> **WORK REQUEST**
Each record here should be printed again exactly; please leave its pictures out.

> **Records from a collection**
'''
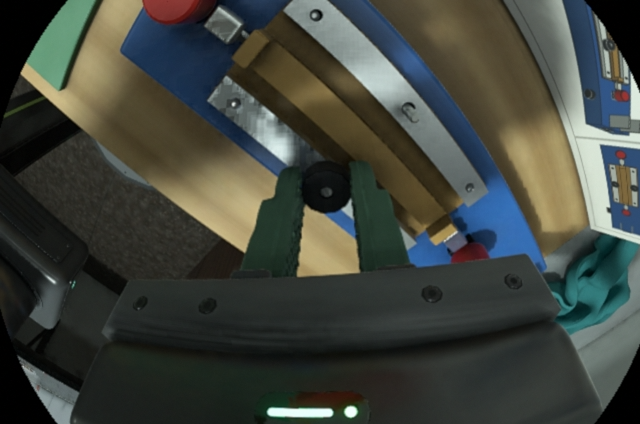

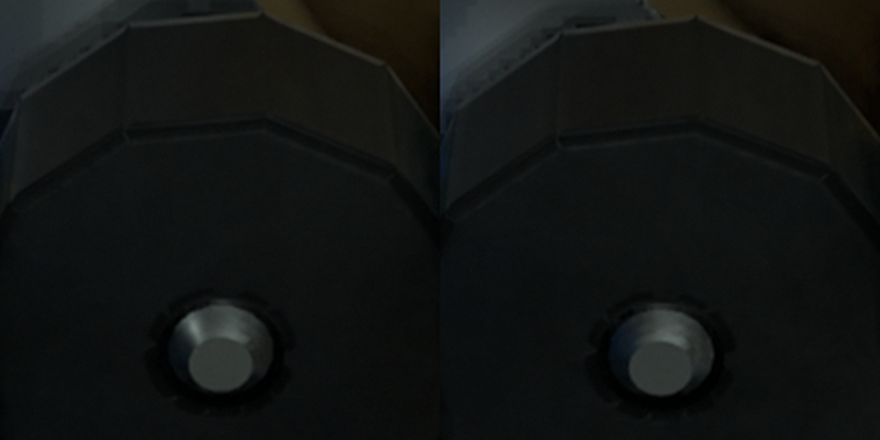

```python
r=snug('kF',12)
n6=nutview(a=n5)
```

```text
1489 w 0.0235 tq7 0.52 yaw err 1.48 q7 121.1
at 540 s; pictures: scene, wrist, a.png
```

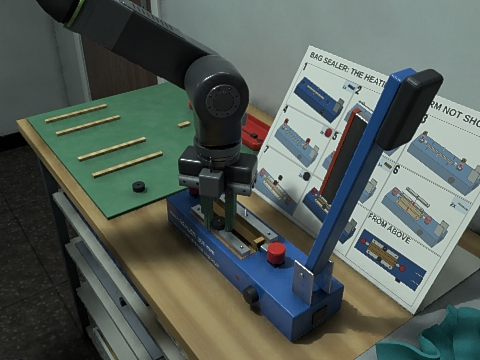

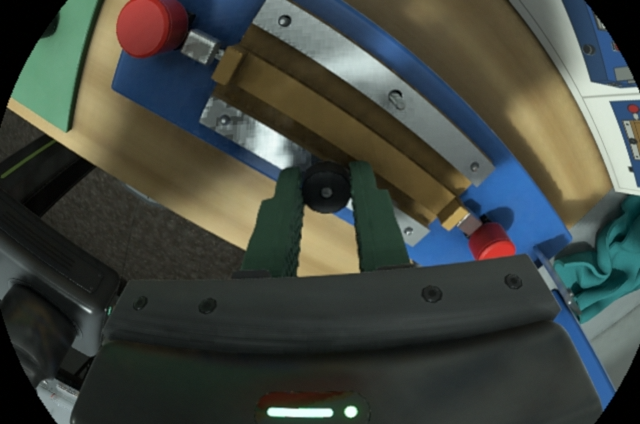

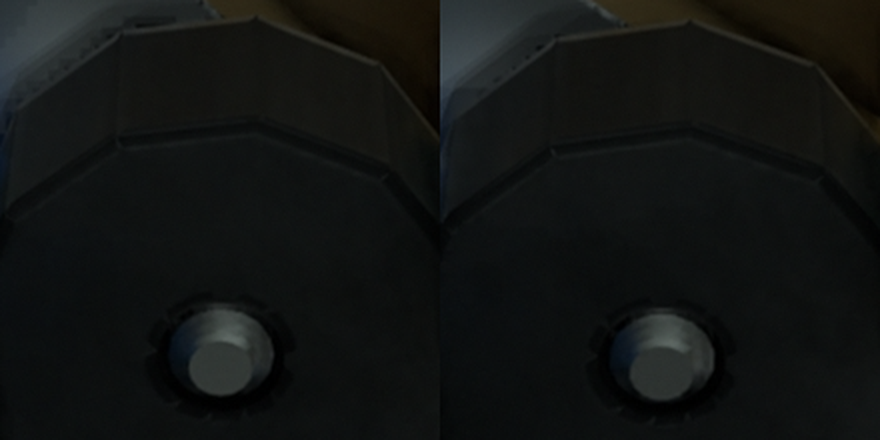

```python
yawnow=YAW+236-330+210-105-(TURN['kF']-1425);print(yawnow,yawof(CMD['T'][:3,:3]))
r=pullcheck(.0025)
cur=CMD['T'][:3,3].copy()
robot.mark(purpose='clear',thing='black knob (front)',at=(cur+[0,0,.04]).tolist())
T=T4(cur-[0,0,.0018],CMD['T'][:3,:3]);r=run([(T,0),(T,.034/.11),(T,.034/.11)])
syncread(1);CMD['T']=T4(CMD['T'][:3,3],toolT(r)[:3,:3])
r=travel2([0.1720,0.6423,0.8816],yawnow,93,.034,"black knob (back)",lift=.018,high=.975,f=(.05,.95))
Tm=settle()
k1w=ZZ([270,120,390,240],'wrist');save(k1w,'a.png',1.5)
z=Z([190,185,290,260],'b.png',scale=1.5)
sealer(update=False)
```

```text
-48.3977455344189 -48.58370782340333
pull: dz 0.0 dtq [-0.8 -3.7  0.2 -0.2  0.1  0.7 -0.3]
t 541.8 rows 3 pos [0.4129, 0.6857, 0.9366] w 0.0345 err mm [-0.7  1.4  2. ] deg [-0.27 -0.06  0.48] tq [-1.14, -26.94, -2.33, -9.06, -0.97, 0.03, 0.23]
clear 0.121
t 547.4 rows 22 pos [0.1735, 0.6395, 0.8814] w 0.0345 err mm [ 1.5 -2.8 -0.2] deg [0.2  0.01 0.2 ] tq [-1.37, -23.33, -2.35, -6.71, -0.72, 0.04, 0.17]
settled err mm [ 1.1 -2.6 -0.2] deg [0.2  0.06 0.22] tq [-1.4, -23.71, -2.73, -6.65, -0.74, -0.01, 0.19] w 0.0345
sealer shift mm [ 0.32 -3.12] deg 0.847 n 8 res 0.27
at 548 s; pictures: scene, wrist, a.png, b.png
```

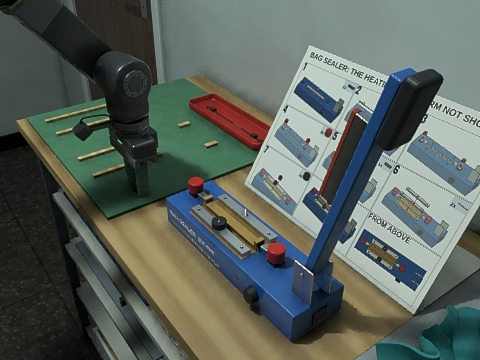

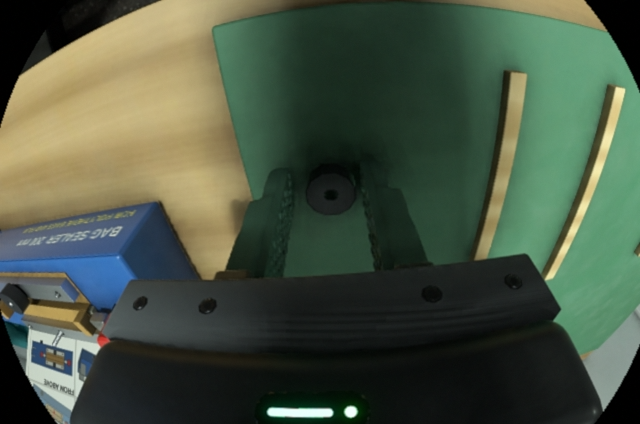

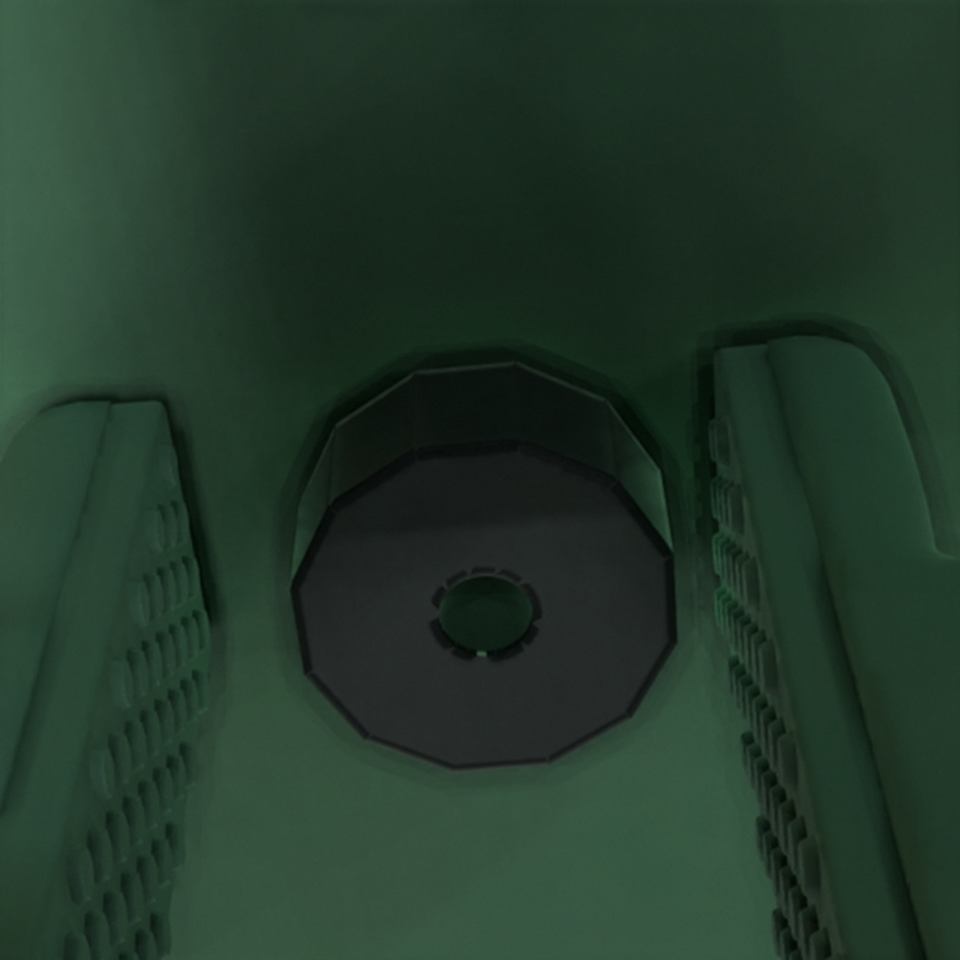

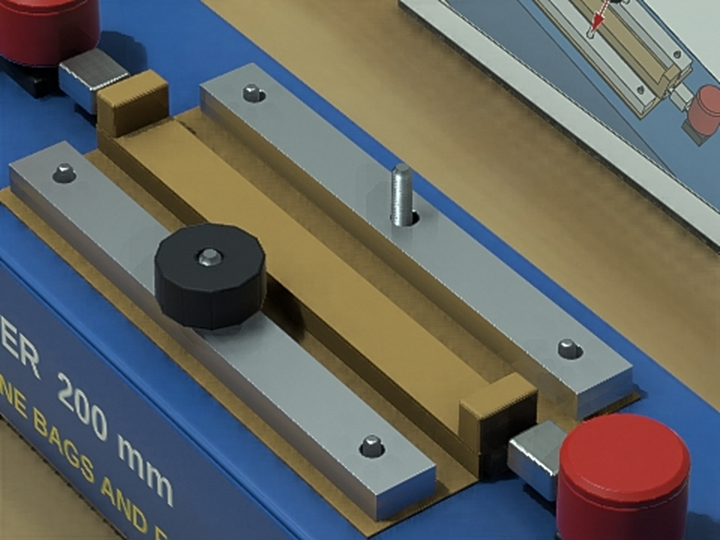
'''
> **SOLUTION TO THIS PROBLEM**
```python
r=snug('kF',12)
n6=nutview(a=n5)
```

```text
1489 w 0.0235 tq7 0.52 yaw err 1.48 q7 121.1
at 540 s; pictures: scene, wrist, a.png
```




```python
yawnow=YAW+236-330+210-105-(TURN['kF']-1425);print(yawnow,yawof(CMD['T'][:3,:3]))
r=pullcheck(.0025)
cur=CMD['T'][:3,3].copy()
robot.mark(purpose='clear',thing='black knob (front)',at=(cur+[0,0,.04]).tolist())
T=T4(cur-[0,0,.0018],CMD['T'][:3,:3]);r=run([(T,0),(T,.034/.11),(T,.034/.11)])
syncread(1);CMD['T']=T4(CMD['T'][:3,3],toolT(r)[:3,:3])
r=travel2([0.1720,0.6423,0.8816],yawnow,93,.034,"black knob (back)",lift=.018,high=.975,f=(.05,.95))
Tm=settle()
k1w=ZZ([270,120,390,240],'wrist');save(k1w,'a.png',1.5)
z=Z([190,185,290,260],'b.png',scale=1.5)
sealer(update=False)
```

```text
-48.3977455344189 -48.58370782340333
pull: dz 0.0 dtq [-0.8 -3.7  0.2 -0.2  0.1  0.7 -0.3]
t 541.8 rows 3 pos [0.4129, 0.6857, 0.9366] w 0.0345 err mm [-0.7  1.4  2. ] deg [-0.27 -0.06  0.48] tq [-1.14, -26.94, -2.33, -9.06, -0.97, 0.03, 0.23]
clear 0.121
t 547.4 rows 22 pos [0.1735, 0.6395, 0.8814] w 0.0345 err mm [ 1.5 -2.8 -0.2] deg [0.2  0.01 0.2 ] tq [-1.37, -23.33, -2.35, -6.71, -0.72, 0.04, 0.17]
settled err mm [ 1.1 -2.6 -0.2] deg [0.2  0.06 0.22] tq [-1.4, -23.71, -2.73, -6.65, -0.74, -0.01, 0.19] w 0.0345
sealer shift mm [ 0.32 -3.12] deg 0.847 n 8 res 0.27
at 548 s; pictures: scene, wrist, a.png, b.png
```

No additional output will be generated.